Residents in Ferguson have complained about the police response that began with the use of dogs for crowd control soon after Brown's shooting - a tactic that for some invoked the civil rights protests from a half-century ago.
3. How the nation responded
President Barack Obama on Thursday spoke publicly for the first time about Ferguson, saying there was "no excuse" for violence either against the police or by officers against peaceful protesters.
Images of police outfitted in paramilitary gear clashing with protesters in suburban St. Louis have driven Congressional leaders from across the political spectrum to call for demilitarization of the domestic police force.
Attorney General Eric Holder said he was concerned that use of military equipment by police in Ferguson was sending a "conflicting message." The response by law enforcement to protests "must seek to reduce tensions, not heighten them," Holder said.
Civil rights leaders, including the Rev. Al Sharpton have called for justice following the shooting. Sharpton called Thursday for the Justice Department to monitor Ferguson and the way police are handling the crisis.
The protests have also played out on social media, where hashtags have called attention to witness accounts that Brown had his hands up when he was shot (#HandsUpDontShoot) and media portrayals of minorities (#IfTheyGunnedMeDown).

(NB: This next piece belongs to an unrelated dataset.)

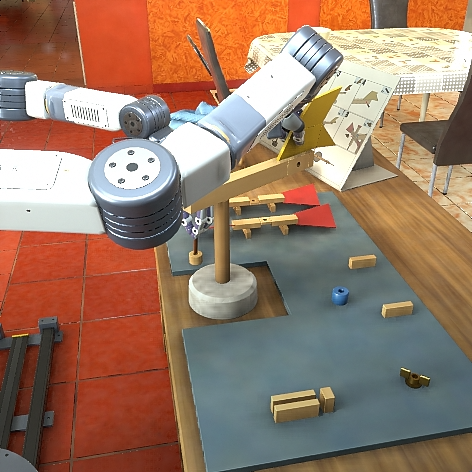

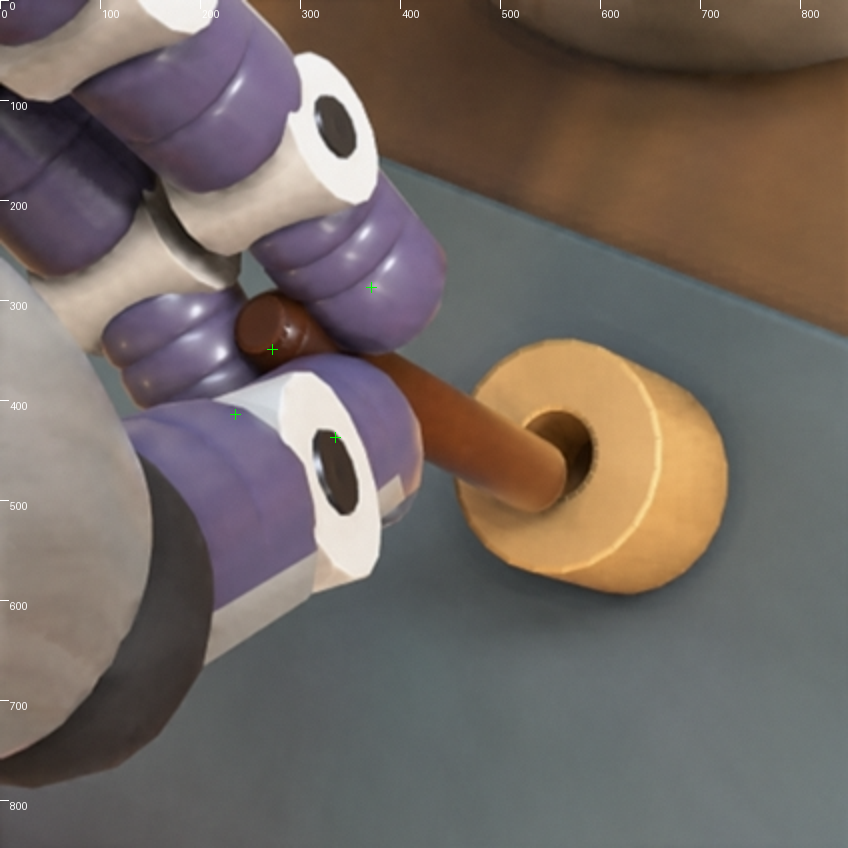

After days of violent protests, and the widely criticized police response, Missouri Gov. Jay Nixon assigned oversight of the protests to the state Highway Patrol, stripping local police from the St. Louis County Police Department of their authority.
4. How a change in tactics changed the tone
There was a dramatic shift in the atmosphere after Gov. Jay Nixon assigned protest oversight to Highway Patrol Capt. Ron Johnson, who is black and grew up near Ferguson. He marched alongside protesters Thursday, joined by other high-ranking brass from the Highway Patrol as well as the county department. The marchers also had a police escort.

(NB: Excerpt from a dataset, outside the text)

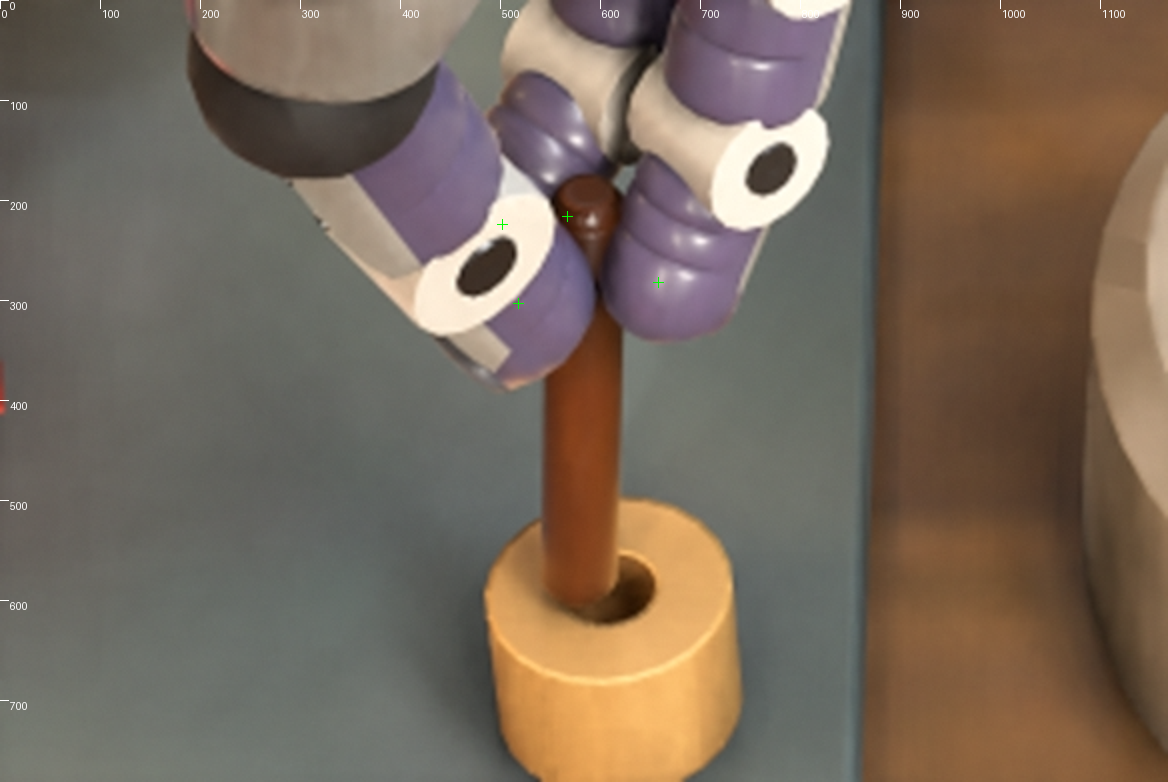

County police in riot gear and armored tanks gave way to state troopers walking side-by-side with thousands of peaceful protesters. The protests Thursday took on a light, almost jubilant atmosphere among the racially mixed crowd, more akin to a parade or block party. The streets were filled with music, free food and even laughter. When darkness fell -the point at which previous protests have grown tense - no uniformed officers were in sight outside the burned-out QuikTrip convenience store that had become a flashpoint for standoffs between police and protesters.
5. What happens next
On Friday, Ferguson Police Chief Thomas Jackson identified the officer involved in Brown's shooting as Darren Wilson. For nearly a week, protesters had called for the officer's name to be released. Police had initially refused, citing concerns over the officer's safety.

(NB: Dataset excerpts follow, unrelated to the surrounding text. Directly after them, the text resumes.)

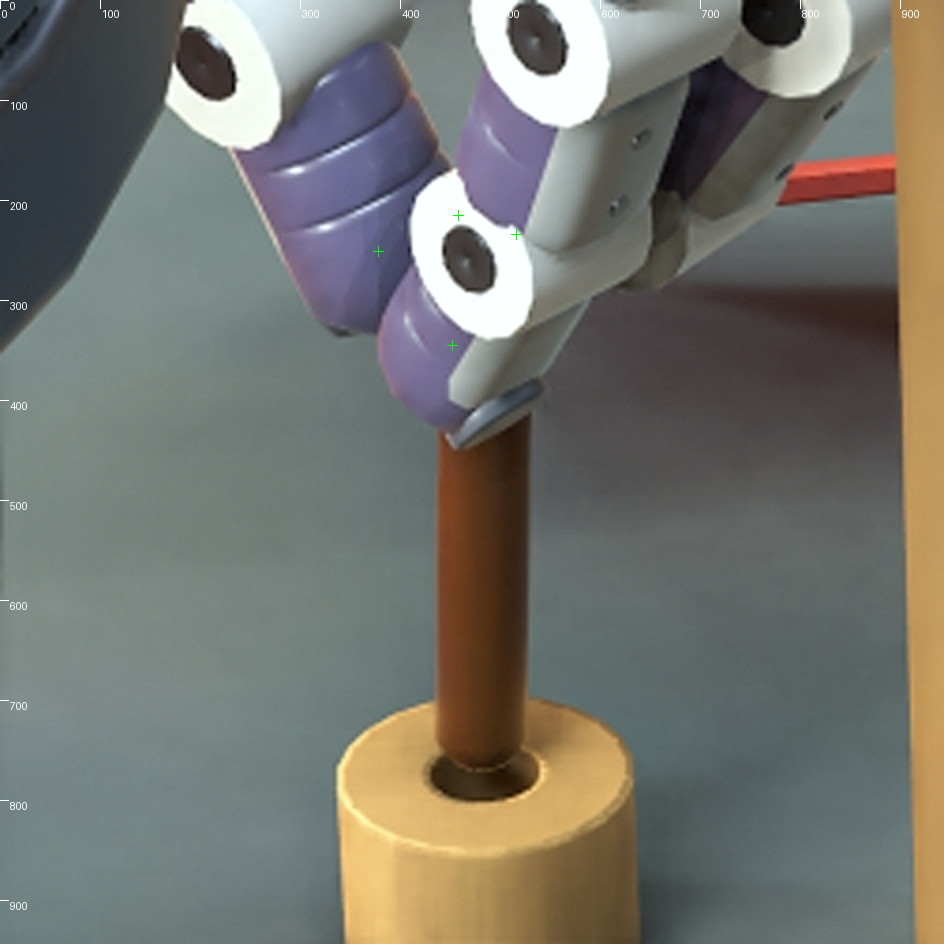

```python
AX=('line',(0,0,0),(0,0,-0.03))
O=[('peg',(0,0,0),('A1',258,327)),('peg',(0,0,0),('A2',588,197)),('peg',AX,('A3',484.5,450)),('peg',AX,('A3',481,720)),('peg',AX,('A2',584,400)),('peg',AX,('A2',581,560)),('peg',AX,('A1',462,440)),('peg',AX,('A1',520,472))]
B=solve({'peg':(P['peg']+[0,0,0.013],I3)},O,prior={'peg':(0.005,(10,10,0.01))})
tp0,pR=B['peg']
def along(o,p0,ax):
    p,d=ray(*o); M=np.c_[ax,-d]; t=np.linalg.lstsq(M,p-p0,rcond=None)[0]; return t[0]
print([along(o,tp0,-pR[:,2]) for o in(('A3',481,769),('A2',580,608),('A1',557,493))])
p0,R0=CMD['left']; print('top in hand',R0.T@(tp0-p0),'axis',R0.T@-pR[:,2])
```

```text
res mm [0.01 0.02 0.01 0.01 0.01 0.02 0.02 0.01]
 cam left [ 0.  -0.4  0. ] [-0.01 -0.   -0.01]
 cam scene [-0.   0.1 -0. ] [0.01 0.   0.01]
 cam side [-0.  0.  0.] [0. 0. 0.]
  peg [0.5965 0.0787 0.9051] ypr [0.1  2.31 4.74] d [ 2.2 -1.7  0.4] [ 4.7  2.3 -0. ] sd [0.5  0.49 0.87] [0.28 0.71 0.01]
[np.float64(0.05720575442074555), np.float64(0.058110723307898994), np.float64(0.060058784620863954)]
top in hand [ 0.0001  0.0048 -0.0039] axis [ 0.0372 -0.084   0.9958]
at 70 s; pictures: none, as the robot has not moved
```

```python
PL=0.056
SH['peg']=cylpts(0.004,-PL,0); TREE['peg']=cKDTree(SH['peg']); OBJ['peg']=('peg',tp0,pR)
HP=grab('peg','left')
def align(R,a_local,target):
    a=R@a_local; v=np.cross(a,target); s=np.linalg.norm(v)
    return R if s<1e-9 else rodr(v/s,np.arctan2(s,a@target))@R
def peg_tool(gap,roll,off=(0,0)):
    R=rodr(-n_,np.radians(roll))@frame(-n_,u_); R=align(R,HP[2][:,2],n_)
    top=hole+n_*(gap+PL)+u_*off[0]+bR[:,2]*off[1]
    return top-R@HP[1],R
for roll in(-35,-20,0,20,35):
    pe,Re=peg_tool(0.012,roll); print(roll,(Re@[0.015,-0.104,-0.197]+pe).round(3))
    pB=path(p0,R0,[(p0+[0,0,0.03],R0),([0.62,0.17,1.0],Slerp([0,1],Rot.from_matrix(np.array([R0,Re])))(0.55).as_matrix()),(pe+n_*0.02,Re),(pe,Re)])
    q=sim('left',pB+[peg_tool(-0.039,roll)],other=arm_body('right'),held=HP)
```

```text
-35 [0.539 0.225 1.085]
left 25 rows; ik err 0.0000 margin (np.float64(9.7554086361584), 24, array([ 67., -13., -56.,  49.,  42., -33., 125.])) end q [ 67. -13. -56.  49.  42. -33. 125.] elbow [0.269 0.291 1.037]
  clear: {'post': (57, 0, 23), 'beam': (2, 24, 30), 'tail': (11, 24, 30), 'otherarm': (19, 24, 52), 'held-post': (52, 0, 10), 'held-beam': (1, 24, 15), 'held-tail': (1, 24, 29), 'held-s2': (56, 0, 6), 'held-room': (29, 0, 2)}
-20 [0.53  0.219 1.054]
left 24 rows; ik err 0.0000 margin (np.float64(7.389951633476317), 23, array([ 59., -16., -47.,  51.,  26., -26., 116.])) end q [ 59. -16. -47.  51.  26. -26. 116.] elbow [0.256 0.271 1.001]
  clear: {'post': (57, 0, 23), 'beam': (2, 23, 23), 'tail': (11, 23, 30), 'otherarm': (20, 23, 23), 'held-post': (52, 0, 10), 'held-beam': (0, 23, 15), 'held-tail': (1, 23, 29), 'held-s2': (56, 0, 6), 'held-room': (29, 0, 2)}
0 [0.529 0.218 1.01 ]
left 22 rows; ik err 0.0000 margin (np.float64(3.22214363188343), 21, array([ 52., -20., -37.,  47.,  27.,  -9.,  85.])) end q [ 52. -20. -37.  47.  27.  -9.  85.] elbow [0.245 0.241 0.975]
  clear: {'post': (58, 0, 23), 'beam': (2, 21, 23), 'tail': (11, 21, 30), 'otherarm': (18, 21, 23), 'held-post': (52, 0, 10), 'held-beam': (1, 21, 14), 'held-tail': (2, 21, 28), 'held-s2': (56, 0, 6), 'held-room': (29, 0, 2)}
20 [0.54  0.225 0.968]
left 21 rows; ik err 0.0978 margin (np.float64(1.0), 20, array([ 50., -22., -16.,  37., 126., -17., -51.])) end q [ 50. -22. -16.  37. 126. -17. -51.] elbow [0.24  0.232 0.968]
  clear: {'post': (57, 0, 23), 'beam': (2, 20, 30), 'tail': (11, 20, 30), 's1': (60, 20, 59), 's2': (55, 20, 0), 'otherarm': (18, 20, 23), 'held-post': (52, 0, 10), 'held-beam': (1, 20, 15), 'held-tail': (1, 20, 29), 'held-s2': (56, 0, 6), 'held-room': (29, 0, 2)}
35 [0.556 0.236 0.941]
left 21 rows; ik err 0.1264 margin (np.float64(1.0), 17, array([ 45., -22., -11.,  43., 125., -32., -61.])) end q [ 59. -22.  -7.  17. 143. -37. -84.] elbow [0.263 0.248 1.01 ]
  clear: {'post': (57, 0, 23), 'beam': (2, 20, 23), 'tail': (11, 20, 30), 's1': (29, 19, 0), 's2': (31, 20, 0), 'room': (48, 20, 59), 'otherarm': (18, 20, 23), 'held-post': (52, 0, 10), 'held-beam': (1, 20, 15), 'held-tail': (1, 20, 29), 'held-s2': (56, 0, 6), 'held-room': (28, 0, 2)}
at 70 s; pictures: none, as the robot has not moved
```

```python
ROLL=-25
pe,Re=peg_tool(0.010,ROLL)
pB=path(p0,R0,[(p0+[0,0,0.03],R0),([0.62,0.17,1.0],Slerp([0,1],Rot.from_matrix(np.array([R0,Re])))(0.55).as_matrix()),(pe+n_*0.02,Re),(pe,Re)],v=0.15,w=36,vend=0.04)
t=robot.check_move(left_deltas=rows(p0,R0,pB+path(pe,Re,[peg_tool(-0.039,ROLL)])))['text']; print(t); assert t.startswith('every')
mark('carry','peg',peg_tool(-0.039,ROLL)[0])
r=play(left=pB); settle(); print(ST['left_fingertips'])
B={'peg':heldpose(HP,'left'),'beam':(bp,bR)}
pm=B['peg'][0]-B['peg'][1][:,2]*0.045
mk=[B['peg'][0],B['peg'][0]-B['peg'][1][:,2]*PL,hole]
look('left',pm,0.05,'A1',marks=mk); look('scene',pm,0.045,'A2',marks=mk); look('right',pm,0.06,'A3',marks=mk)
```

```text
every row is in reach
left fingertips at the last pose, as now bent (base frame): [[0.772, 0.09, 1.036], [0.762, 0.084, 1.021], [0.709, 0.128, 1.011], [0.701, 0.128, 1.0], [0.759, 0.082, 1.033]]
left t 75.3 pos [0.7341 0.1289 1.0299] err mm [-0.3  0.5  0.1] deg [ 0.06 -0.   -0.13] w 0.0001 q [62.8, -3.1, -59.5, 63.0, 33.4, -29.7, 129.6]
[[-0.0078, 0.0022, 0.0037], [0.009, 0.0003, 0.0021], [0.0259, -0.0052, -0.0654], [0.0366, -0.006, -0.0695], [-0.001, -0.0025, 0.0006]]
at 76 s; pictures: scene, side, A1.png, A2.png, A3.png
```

In addition to the officer's identity, Jackson also released information and surveillance footage alleging Brown's involvement in a "strong-arm" convenience store robbery the morning of his death, allegations that incensed Brown's family.
Brown's relatives said no robbery would justify shooting the teen after he put his hands up. Police "are choosing to disseminate information that is very strategic to try to help them justify the execution-style" killing, said Benjamin Crump, one of the Brown family's attorneys.
Johnson, the Highway Patrol captain appointed to oversee security in the St. Louis suburb, expressed frustration with the way Ferguson police released the information. He was not told about the store video.
Police and about 200 protesters clashed late Friday. Just before midnight, some in what had been a large and rowdy but mostly well-behaved crowd broke into the same small store that Ferguson police suspected Brown of robbing and began looting it, Ron Johnson said.
The Justice Department and FBI are investigating Brown's death. Attorney General Eric Holder has said federal investigators have interviewed witnesses to the shooting.